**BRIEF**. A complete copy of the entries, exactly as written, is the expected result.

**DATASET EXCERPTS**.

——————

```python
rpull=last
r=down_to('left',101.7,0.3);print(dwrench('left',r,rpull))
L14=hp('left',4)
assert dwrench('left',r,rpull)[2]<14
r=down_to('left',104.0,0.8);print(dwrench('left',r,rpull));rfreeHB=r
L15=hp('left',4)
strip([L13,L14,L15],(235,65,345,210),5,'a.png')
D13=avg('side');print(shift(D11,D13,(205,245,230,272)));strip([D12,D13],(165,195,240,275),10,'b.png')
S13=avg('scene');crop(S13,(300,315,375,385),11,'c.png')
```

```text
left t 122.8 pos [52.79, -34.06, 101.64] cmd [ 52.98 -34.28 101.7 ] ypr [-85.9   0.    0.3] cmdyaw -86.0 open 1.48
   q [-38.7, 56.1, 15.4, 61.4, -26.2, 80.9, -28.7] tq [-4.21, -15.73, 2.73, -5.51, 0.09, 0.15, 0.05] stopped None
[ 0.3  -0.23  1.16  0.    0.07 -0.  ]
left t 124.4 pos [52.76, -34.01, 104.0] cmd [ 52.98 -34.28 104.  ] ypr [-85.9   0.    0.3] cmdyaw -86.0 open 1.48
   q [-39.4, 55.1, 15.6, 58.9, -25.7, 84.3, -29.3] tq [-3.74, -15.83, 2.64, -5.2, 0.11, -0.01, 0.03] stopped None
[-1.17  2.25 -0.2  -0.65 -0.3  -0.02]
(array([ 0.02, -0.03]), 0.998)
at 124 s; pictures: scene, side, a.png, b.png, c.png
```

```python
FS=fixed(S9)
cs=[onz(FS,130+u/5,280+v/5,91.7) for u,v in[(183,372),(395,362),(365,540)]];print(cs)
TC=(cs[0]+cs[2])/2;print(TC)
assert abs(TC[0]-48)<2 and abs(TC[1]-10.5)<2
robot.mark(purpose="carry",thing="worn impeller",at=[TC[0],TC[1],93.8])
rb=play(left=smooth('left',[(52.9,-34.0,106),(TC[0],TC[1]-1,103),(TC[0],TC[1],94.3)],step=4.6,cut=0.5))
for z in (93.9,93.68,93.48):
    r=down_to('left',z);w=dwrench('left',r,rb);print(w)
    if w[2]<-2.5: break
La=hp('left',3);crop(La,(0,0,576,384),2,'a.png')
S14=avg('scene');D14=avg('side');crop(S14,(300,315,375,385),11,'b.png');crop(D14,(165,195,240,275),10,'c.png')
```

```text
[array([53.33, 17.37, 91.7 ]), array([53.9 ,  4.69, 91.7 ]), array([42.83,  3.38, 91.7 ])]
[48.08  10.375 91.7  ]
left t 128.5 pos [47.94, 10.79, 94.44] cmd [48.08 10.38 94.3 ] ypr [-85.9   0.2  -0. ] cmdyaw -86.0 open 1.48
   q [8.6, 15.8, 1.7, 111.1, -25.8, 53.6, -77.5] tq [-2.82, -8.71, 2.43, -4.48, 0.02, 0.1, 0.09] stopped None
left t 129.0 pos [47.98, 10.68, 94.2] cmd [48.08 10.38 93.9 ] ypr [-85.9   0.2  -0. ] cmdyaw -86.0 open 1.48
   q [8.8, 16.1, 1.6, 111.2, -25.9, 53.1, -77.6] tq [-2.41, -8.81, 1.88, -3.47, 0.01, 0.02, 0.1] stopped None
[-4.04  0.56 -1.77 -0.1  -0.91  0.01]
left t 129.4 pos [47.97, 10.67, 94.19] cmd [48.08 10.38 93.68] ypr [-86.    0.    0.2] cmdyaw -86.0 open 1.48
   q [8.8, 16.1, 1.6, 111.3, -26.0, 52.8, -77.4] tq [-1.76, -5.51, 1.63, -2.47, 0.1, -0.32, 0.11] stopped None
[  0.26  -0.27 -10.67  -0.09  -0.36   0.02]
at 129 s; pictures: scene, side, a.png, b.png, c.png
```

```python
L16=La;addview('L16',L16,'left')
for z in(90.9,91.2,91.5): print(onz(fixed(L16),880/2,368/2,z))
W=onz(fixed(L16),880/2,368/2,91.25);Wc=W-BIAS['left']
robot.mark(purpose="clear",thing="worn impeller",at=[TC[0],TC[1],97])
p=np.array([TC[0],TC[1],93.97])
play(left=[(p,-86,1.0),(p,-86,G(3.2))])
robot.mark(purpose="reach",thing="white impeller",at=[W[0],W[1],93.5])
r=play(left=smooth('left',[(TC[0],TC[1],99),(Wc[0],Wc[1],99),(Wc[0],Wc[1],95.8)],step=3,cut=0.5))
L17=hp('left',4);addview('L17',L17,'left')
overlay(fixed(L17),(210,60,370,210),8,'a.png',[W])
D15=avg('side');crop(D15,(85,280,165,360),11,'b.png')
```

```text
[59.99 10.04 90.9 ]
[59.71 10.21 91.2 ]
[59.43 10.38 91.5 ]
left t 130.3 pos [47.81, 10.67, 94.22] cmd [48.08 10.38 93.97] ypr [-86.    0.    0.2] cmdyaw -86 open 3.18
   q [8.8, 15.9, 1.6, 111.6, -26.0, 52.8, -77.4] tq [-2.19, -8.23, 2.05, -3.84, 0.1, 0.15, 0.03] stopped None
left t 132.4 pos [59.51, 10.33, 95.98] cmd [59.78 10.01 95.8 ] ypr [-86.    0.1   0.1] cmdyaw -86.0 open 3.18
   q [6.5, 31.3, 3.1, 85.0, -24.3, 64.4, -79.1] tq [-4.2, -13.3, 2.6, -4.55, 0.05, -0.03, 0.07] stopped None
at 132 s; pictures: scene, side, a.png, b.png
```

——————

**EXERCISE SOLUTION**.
```python
rpull=last
r=down_to('left',101.7,0.3);print(dwrench('left',r,rpull))
L14=hp('left',4)
assert dwrench('left',r,rpull)[2]<14
r=down_to('left',104.0,0.8);print(dwrench('left',r,rpull));rfreeHB=r
L15=hp('left',4)
strip([L13,L14,L15],(235,65,345,210),5,'a.png')
D13=avg('side');print(shift(D11,D13,(205,245,230,272)));strip([D12,D13],(165,195,240,275),10,'b.png')
S13=avg('scene');crop(S13,(300,315,375,385),11,'c.png')
```

```text
left t 122.8 pos [52.79, -34.06, 101.64] cmd [ 52.98 -34.28 101.7 ] ypr [-85.9   0.    0.3] cmdyaw -86.0 open 1.48
   q [-38.7, 56.1, 15.4, 61.4, -26.2, 80.9, -28.7] tq [-4.21, -15.73, 2.73, -5.51, 0.09, 0.15, 0.05] stopped None
[ 0.3  -0.23  1.16  0.    0.07 -0.  ]
left t 124.4 pos [52.76, -34.01, 104.0] cmd [ 52.98 -34.28 104.  ] ypr [-85.9   0.    0.3] cmdyaw -86.0 open 1.48
   q [-39.4, 55.1, 15.6, 58.9, -25.7, 84.3, -29.3] tq [-3.74, -15.83, 2.64, -5.2, 0.11, -0.01, 0.03] stopped None
[-1.17  2.25 -0.2  -0.65 -0.3  -0.02]
(array([ 0.02, -0.03]), 0.998)
at 124 s; pictures: scene, side, a.png, b.png, c.png
```

```python
FS=fixed(S9)
cs=[onz(FS,130+u/5,280+v/5,91.7) for u,v in[(183,372),(395,362),(365,540)]];print(cs)
TC=(cs[0]+cs[2])/2;print(TC)
assert abs(TC[0]-48)<2 and abs(TC[1]-10.5)<2
robot.mark(purpose="carry",thing="worn impeller",at=[TC[0],TC[1],93.8])
rb=play(left=smooth('left',[(52.9,-34.0,106),(TC[0],TC[1]-1,103),(TC[0],TC[1],94.3)],step=4.6,cut=0.5))
for z in (93.9,93.68,93.48):
    r=down_to('left',z);w=dwrench('left',r,rb);print(w)
    if w[2]<-2.5: break
La=hp('left',3);crop(La,(0,0,576,384),2,'a.png')
S14=avg('scene');D14=avg('side');crop(S14,(300,315,375,385),11,'b.png');crop(D14,(165,195,240,275),10,'c.png')
```

```text
[array([53.33, 17.37, 91.7 ]), array([53.9 ,  4.69, 91.7 ]), array([42.83,  3.38, 91.7 ])]
[48.08  10.375 91.7  ]
left t 128.5 pos [47.94, 10.79, 94.44] cmd [48.08 10.38 94.3 ] ypr [-85.9   0.2  -0. ] cmdyaw -86.0 open 1.48
   q [8.6, 15.8, 1.7, 111.1, -25.8, 53.6, -77.5] tq [-2.82, -8.71, 2.43, -4.48, 0.02, 0.1, 0.09] stopped None
left t 129.0 pos [47.98, 10.68, 94.2] cmd [48.08 10.38 93.9 ] ypr [-85.9   0.2  -0. ] cmdyaw -86.0 open 1.48
   q [8.8, 16.1, 1.6, 111.2, -25.9, 53.1, -77.6] tq [-2.41, -8.81, 1.88, -3.47, 0.01, 0.02, 0.1] stopped None
[-4.04  0.56 -1.77 -0.1  -0.91  0.01]
left t 129.4 pos [47.97, 10.67, 94.19] cmd [48.08 10.38 93.68] ypr [-86.    0.    0.2] cmdyaw -86.0 open 1.48
   q [8.8, 16.1, 1.6, 111.3, -26.0, 52.8, -77.4] tq [-1.76, -5.51, 1.63, -2.47, 0.1, -0.32, 0.11] stopped None
[  0.26  -0.27 -10.67  -0.09  -0.36   0.02]
at 129 s; pictures: scene, side, a.png, b.png, c.png
```

```python
L16=La;addview('L16',L16,'left')
for z in(90.9,91.2,91.5): print(onz(fixed(L16),880/2,368/2,z))
W=onz(fixed(L16),880/2,368/2,91.25);Wc=W-BIAS['left']
robot.mark(purpose="clear",thing="worn impeller",at=[TC[0],TC[1],97])
p=np.array([TC[0],TC[1],93.97])
play(left=[(p,-86,1.0),(p,-86,G(3.2))])
robot.mark(purpose="reach",thing="white impeller",at=[W[0],W[1],93.5])
r=play(left=smooth('left',[(TC[0],TC[1],99),(Wc[0],Wc[1],99),(Wc[0],Wc[1],95.8)],step=3,cut=0.5))
L17=hp('left',4);addview('L17',L17,'left')
overlay(fixed(L17),(210,60,370,210),8,'a.png',[W])
D15=avg('side');crop(D15,(85,280,165,360),11,'b.png')
```

```text
[59.99 10.04 90.9 ]
[59.71 10.21 91.2 ]
[59.43 10.38 91.5 ]
left t 130.3 pos [47.81, 10.67, 94.22] cmd [48.08 10.38 93.97] ypr [-86.    0.    0.2] cmdyaw -86 open 3.18
   q [8.8, 15.9, 1.6, 111.6, -26.0, 52.8, -77.4] tq [-2.19, -8.23, 2.05, -3.84, 0.1, 0.15, 0.03] stopped None
left t 132.4 pos [59.51, 10.33, 95.98] cmd [59.78 10.01 95.8 ] ypr [-86.    0.1   0.1] cmdyaw -86.0 open 3.18
   q [6.5, 31.3, 3.1, 85.0, -24.3, 64.4, -79.1] tq [-4.2, -13.3, 2.6, -4.55, 0.05, -0.03, 0.07] stopped None
at 132 s; pictures: scene, side, a.png, b.png
```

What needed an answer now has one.